Григорий стоял в проёме, там, где только что стоял Тимофей, и разница между ними заключалась вот в чём: Тимофей в этом проёме выглядел как ребёнок, который заглядывает в комнату, а Григорий как человек, который её охраняет.

— Уже начала.

Он посмотрел, не понял. Я подняла блокнот.

— Он нарисовал мне ответ. Значит, слышит. Значит, хочет общаться, только не словами. Значит, аппарат в порядке, мотивация есть, контакт возможен. Вопрос не в том, может ли он говорить. Вопрос в том, что должно произойти, чтобы он захотел.

— И что должно произойти?

Я закрыла блокнот. Резинка щёлкнула.

— Пока не знаю. Но узнаю. Для этого вы меня и наняли.

Он кивнул одним движением, как кивают, когда принимают деталь после проверки: годен, убрать, следующий.

— Завтра в восемь?

— В восемь.

Я собрала рюкзак, подхватила коробку с кактусами и вышла на крыльцо. Октябрь ударил по щекам, мокрый, ветреный, с привкусом того железного холода, который бывает только в Западной Сибири, когда зима ещё не пришла, но уже стоит за углом, ожидая, пока все расслабятся.

— Комарова.

Я обернулась. Григорий стоял на пороге, руки в карманах.

— Он не говорил. Два года. Ни одного звука. Логопеды, психологи, невролог из Москвы, никто. Я хочу, чтобы вы это понимали.

— Я понимаю.

— И что вы на это скажете?

— Что два года это не приговор. Два года это два года тишины. А тишина не враг. Тишина это то, что он выбрал, потому что остальное не подошло. Моя работа найти то, что подойдёт.

Он стоял и смотрел, как я иду по дорожке к калитке, одиннадцать плиток в обратную сторону, рюкзак на одном плече, кактусы в коробке, кеды по октябрьской грязи, которая налипала на подошвы и чавкала, как будто земля не хотела отпускать.

Я вышла за калитку, пружина хлопнула за спиной, и достала телефон, чтобы вызвать такси до съёмной квартиры, до пятого этажа без лифта, до одной тарелки и одной вилки, до подоконника, где через час будут стоять три кактуса, единственные существа в моей жизни, которых я не учу говорить.

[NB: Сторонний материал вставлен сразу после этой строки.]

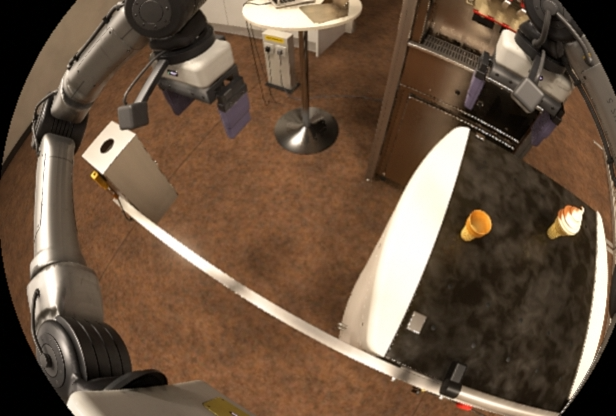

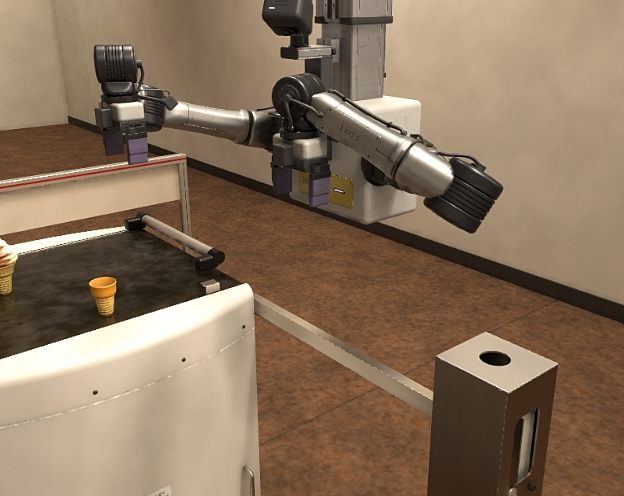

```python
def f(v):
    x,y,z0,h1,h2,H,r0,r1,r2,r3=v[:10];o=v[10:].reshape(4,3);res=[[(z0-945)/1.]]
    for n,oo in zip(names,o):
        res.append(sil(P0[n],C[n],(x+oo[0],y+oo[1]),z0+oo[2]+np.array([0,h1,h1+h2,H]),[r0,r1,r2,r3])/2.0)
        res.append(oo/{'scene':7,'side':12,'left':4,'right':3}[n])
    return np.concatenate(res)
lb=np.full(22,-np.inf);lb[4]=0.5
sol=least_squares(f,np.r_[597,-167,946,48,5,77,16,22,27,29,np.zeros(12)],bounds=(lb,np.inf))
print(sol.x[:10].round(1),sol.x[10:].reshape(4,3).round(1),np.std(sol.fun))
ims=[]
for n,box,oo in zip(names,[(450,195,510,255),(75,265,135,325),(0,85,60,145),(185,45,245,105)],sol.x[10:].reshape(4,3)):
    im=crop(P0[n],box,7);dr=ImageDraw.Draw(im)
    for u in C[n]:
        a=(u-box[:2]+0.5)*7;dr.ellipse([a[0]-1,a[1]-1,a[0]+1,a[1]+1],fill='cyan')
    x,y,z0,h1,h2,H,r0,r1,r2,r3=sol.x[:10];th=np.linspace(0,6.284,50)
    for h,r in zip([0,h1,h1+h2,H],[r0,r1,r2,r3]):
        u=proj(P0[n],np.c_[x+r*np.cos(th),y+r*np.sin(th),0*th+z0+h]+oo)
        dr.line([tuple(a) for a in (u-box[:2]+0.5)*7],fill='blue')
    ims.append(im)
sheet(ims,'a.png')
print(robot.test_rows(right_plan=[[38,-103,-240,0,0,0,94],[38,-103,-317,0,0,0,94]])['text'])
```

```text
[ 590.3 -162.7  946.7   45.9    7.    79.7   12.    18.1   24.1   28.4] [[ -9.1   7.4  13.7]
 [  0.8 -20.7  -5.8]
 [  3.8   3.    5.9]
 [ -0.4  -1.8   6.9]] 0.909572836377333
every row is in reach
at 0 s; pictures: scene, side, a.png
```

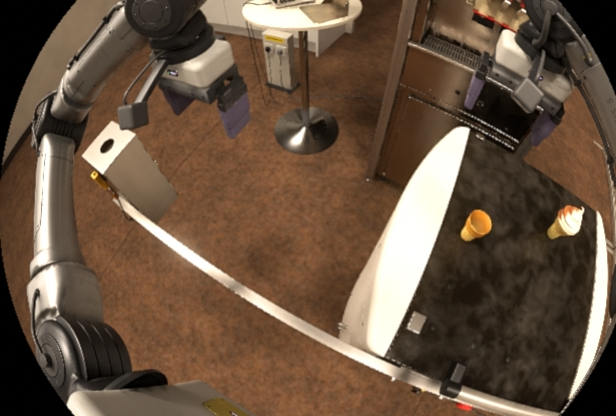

Два круга. Один в другом. Он внутри. В чём именно, пока не знаю. Но внутри. И он хочет, чтобы я это увидела, иначе не нарисовал бы. Просто закрыл бы блокнот. Или отодвинул. Или ушёл, не подходя. Но он подошёл, взял карандаш и вписал себя в мой круг.

А точность, с которой он это сделал, у пятилетнего ребёнка, который два года не разговаривает, это не мелкая моторика. Это контроль. Это «я могу, но не хочу, и если рисую, то рисую так, как мне нужно, а не так, как получится».

Такси подъехало через семь минут. Я села, поставила кактусы на сиденье, назвала адрес, Республики, дом четырнадцать, пятый этаж, и всю дорогу смотрела в окно на город, который мне предстояло не полюбить, потому что полюбить значит привязаться, а привязаться значит потом отрывать, а отрывать я уже умею, и каждый раз по живому.

Но два круга не выходили из головы. Он внутри. И впервые за два года показал кому-то где.